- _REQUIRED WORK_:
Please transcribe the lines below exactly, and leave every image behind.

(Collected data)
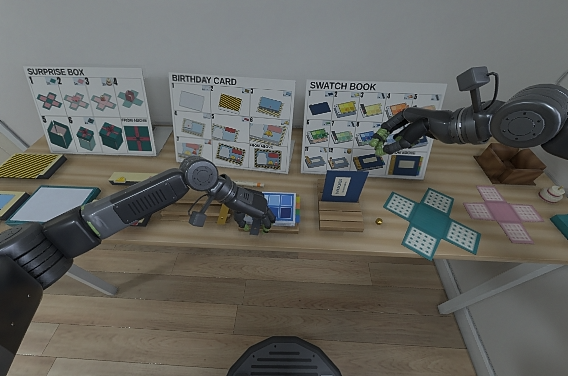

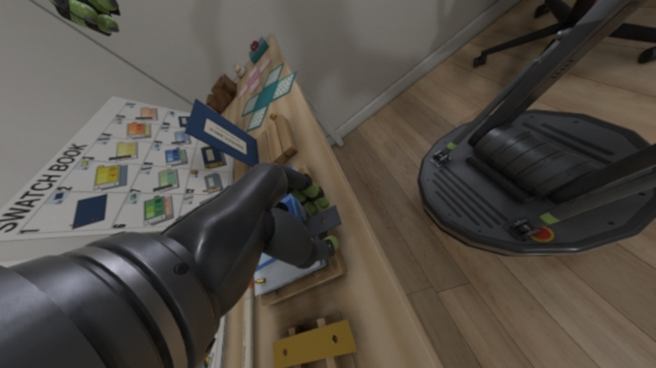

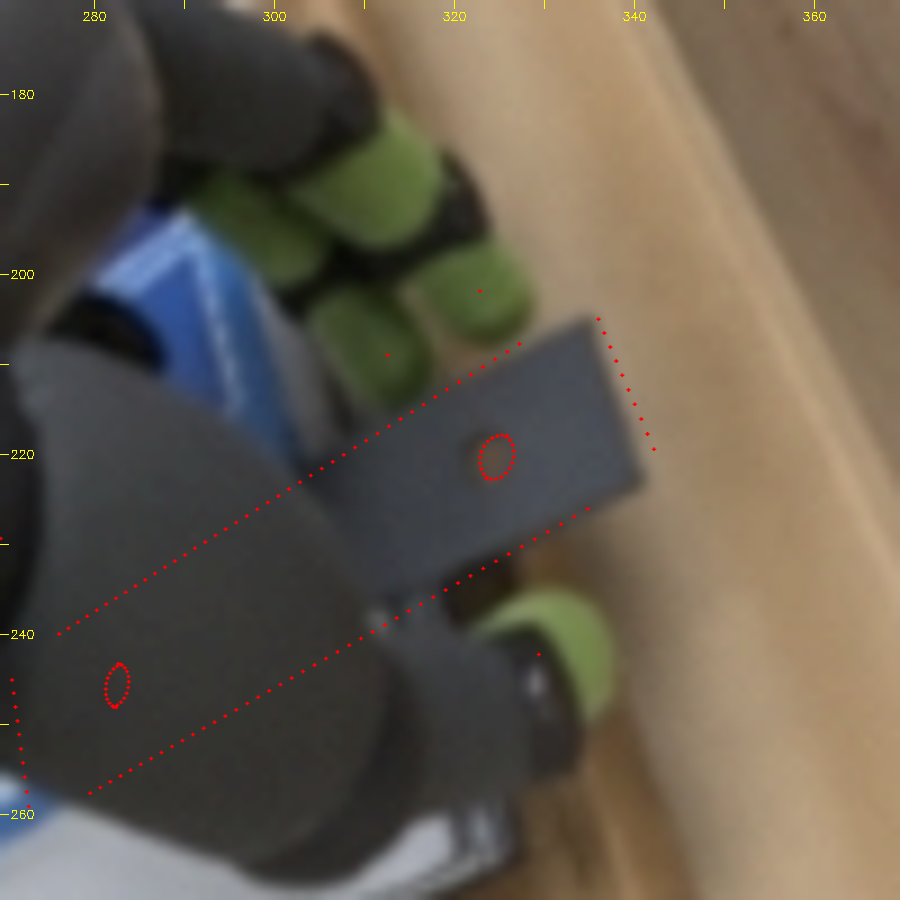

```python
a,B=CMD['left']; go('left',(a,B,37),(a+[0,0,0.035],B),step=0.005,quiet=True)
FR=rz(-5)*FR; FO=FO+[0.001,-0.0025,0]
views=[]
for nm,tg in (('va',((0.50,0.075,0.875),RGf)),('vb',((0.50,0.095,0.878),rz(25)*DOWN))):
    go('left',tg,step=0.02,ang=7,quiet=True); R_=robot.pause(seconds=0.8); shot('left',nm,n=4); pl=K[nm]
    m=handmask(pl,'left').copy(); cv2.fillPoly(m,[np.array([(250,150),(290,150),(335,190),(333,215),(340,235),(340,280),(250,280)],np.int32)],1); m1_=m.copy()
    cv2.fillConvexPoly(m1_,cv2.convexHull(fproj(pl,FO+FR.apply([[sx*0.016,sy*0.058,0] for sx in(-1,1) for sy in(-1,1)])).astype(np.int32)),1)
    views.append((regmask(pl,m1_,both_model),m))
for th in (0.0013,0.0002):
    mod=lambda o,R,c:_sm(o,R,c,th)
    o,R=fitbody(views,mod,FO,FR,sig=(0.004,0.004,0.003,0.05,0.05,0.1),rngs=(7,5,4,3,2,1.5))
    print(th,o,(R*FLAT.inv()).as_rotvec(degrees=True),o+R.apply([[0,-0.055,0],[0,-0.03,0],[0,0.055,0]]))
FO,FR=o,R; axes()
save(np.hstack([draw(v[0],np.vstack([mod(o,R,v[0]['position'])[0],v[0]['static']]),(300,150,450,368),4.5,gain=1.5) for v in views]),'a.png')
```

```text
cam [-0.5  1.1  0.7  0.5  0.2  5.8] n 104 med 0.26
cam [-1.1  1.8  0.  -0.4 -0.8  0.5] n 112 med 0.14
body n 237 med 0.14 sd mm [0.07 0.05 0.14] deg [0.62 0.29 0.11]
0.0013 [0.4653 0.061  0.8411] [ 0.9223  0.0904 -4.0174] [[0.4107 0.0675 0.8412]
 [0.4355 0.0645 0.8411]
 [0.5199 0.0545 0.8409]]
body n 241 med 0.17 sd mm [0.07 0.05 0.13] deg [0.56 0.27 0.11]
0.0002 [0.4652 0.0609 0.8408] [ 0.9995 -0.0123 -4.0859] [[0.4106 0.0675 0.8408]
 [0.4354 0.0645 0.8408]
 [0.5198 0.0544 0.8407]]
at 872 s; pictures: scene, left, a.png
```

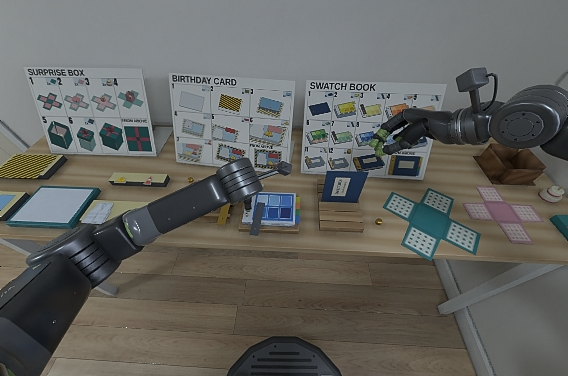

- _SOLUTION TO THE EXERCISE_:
```python
a,B=CMD['left']; go('left',(a,B,37),(a+[0,0,0.035],B),step=0.005,quiet=True)
FR=rz(-5)*FR; FO=FO+[0.001,-0.0025,0]
views=[]
for nm,tg in (('va',((0.50,0.075,0.875),RGf)),('vb',((0.50,0.095,0.878),rz(25)*DOWN))):
    go('left',tg,step=0.02,ang=7,quiet=True); R_=robot.pause(seconds=0.8); shot('left',nm,n=4); pl=K[nm]
    m=handmask(pl,'left').copy(); cv2.fillPoly(m,[np.array([(250,150),(290,150),(335,190),(333,215),(340,235),(340,280),(250,280)],np.int32)],1); m1_=m.copy()
    cv2.fillConvexPoly(m1_,cv2.convexHull(fproj(pl,FO+FR.apply([[sx*0.016,sy*0.058,0] for sx in(-1,1) for sy in(-1,1)])).astype(np.int32)),1)
    views.append((regmask(pl,m1_,both_model),m))
for th in (0.0013,0.0002):
    mod=lambda o,R,c:_sm(o,R,c,th)
    o,R=fitbody(views,mod,FO,FR,sig=(0.004,0.004,0.003,0.05,0.05,0.1),rngs=(7,5,4,3,2,1.5))
    print(th,o,(R*FLAT.inv()).as_rotvec(degrees=True),o+R.apply([[0,-0.055,0],[0,-0.03,0],[0,0.055,0]]))
FO,FR=o,R; axes()
save(np.hstack([draw(v[0],np.vstack([mod(o,R,v[0]['position'])[0],v[0]['static']]),(300,150,450,368),4.5,gain=1.5) for v in views]),'a.png')
```

```text
cam [-0.5  1.1  0.7  0.5  0.2  5.8] n 104 med 0.26
cam [-1.1  1.8  0.  -0.4 -0.8  0.5] n 112 med 0.14
body n 237 med 0.14 sd mm [0.07 0.05 0.14] deg [0.62 0.29 0.11]
0.0013 [0.4653 0.061  0.8411] [ 0.9223  0.0904 -4.0174] [[0.4107 0.0675 0.8412]
 [0.4355 0.0645 0.8411]
 [0.5199 0.0545 0.8409]]
body n 241 med 0.17 sd mm [0.07 0.05 0.13] deg [0.56 0.27 0.11]
0.0002 [0.4652 0.0609 0.8408] [ 0.9995 -0.0123 -4.0859] [[0.4106 0.0675 0.8408]
 [0.4354 0.0645 0.8408]
 [0.5198 0.0544 0.8407]]
at 872 s; pictures: scene, left, a.png
```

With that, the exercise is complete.